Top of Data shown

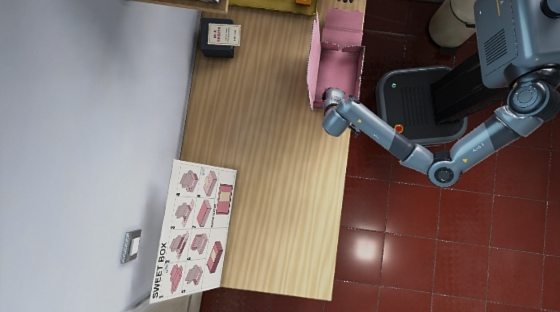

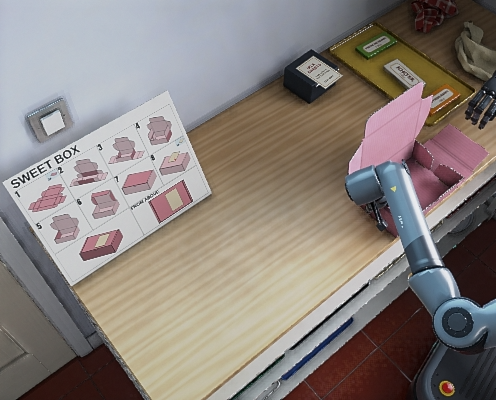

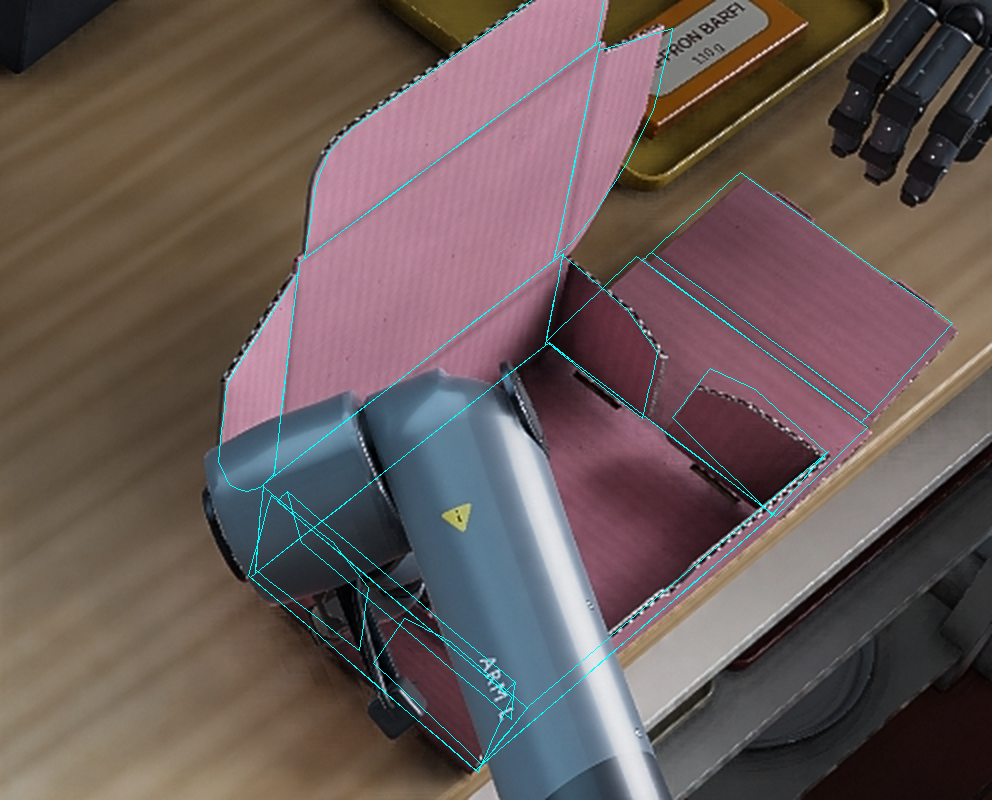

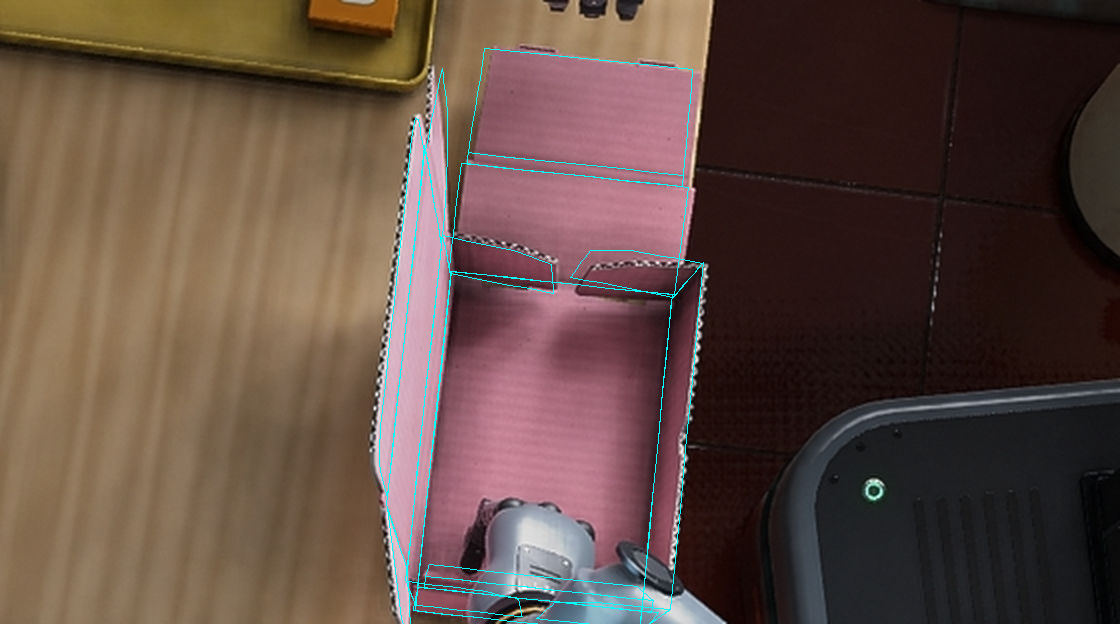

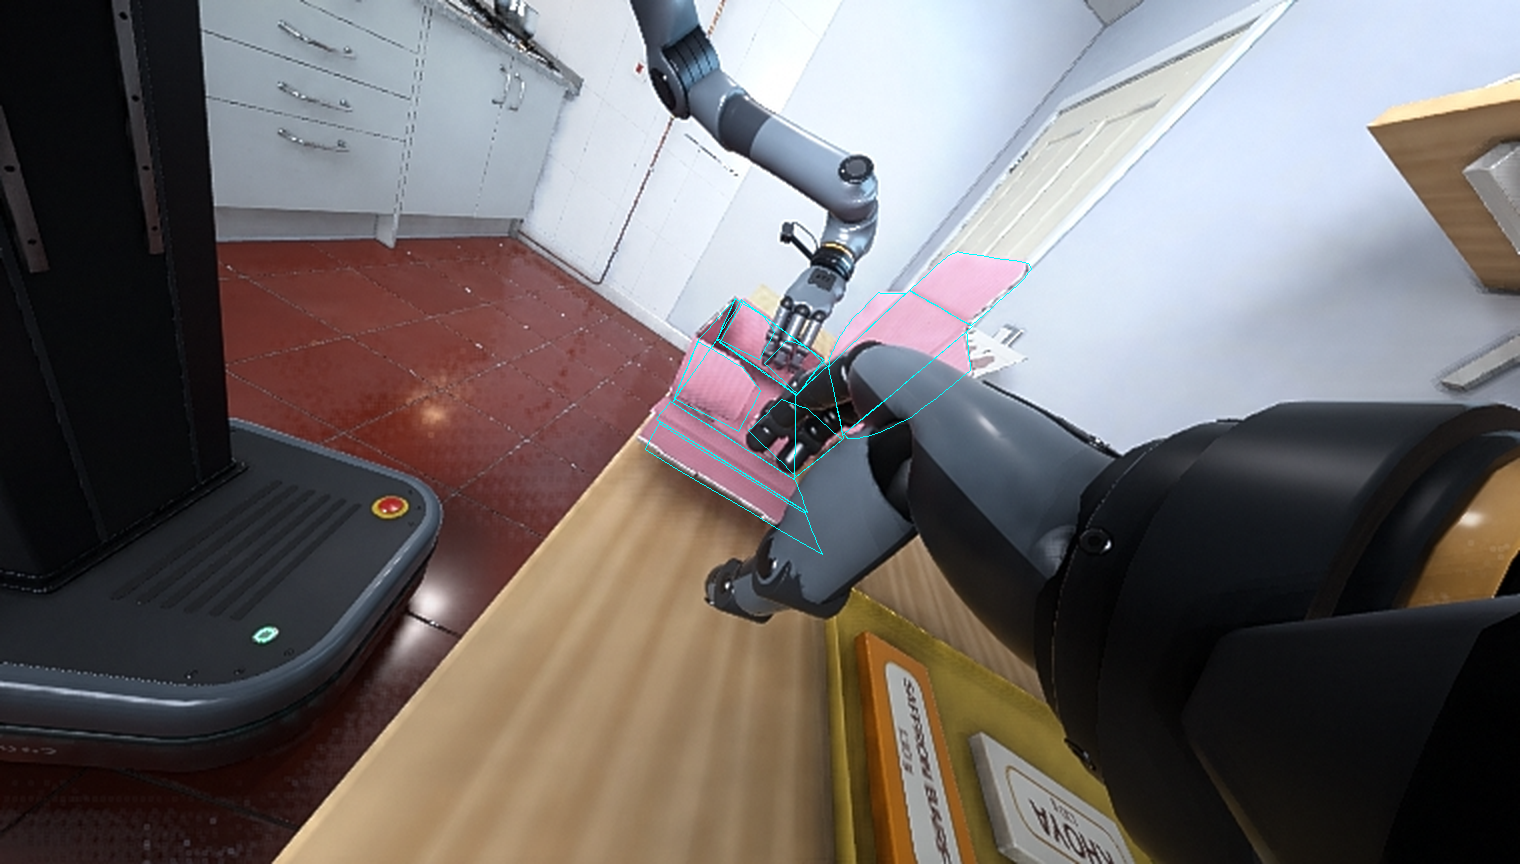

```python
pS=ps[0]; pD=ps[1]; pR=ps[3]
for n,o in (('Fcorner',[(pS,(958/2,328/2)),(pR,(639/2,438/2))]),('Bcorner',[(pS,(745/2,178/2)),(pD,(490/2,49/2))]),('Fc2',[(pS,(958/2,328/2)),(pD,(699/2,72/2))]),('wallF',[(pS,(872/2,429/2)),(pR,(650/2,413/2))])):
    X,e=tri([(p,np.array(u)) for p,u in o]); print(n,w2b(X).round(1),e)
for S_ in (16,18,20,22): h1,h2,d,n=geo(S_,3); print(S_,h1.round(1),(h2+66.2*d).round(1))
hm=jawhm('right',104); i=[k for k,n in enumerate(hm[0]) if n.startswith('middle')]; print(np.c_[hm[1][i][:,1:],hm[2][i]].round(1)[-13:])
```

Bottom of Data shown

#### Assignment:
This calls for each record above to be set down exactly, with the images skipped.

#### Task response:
```python
pS=ps[0]; pD=ps[1]; pR=ps[3]
for n,o in (('Fcorner',[(pS,(958/2,328/2)),(pR,(639/2,438/2))]),('Bcorner',[(pS,(745/2,178/2)),(pD,(490/2,49/2))]),('Fc2',[(pS,(958/2,328/2)),(pD,(699/2,72/2))]),('wallF',[(pS,(872/2,429/2)),(pR,(650/2,413/2))])):
    X,e=tri([(p,np.array(u)) for p,u in o]); print(n,w2b(X).round(1),e)
for S_ in (16,18,20,22): h1,h2,d,n=geo(S_,3); print(S_,h1.round(1),(h2+66.2*d).round(1))
hm=jawhm('right',104); i=[k for k,n in enumerate(hm[0]) if n.startswith('middle')]; print(np.c_[hm[1][i][:,1:],hm[2][i]].round(1)[-13:])
```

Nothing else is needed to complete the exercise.